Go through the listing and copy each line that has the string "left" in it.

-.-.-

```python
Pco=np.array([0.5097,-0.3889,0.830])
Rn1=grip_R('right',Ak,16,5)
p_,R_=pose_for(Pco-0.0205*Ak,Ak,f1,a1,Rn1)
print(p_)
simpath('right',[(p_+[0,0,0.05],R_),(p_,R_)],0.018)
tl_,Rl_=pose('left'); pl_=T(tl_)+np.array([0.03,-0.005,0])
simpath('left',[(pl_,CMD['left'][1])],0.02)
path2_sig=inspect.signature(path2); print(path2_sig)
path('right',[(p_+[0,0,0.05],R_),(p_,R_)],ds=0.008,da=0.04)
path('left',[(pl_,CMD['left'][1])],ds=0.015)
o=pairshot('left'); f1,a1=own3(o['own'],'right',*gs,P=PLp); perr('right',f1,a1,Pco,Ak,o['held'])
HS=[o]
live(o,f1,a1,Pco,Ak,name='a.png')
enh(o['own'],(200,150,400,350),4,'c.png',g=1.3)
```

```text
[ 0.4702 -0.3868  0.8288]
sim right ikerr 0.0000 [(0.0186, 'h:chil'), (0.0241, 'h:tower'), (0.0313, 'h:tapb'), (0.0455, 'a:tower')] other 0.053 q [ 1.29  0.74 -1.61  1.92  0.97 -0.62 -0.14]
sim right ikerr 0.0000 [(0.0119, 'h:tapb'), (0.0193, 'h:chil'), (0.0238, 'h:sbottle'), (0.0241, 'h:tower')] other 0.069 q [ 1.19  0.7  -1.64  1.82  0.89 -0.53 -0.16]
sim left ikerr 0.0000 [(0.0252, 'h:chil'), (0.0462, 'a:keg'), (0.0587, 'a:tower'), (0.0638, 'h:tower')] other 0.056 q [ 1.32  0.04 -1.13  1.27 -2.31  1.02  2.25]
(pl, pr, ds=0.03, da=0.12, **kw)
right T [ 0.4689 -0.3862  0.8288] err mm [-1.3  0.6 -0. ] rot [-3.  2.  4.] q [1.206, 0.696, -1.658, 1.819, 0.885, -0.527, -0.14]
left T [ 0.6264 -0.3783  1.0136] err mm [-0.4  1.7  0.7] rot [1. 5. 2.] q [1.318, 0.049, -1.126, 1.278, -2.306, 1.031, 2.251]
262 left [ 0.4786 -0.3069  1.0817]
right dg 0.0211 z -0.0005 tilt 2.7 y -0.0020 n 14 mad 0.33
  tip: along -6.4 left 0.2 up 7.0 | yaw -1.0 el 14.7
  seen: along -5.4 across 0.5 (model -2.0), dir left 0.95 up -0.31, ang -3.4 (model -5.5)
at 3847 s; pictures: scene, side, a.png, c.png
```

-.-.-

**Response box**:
tl_,Rl_=pose('left'); pl_=T(tl_)+np.array([0.03,-0.005,0])
simpath('left',[(pl_,CMD['left'][1])],0.02)
path('left',[(pl_,CMD['left'][1])],ds=0.015)
o=pairshot('left'); f1,a1=own3(o['own'],'right',*gs,P=PLp); perr('right',f1,a1,Pco,Ak,o['held'])
sim left ikerr 0.0000 [(0.0252, 'h:chil'), (0.0462, 'a:keg'), (0.0587, 'a:tower'), (0.0638, 'h:tower')] other 0.056 q [ 1.32  0.04 -1.13  1.27 -2.31  1.02  2.25]
left T [ 0.6264 -0.3783  1.0136] err mm [-0.4  1.7  0.7] rot [1. 5. 2.] q [1.318, 0.049, -1.126, 1.278, -2.306, 1.031, 2.251]
262 left [ 0.4786 -0.3069  1.0817]
  tip: along -6.4 left 0.2 up 7.0 | yaw -1.0 el 14.7
  seen: along -5.4 across 0.5 (model -2.0), dir left 0.95 up -0.31, ang -3.4 (model -5.5)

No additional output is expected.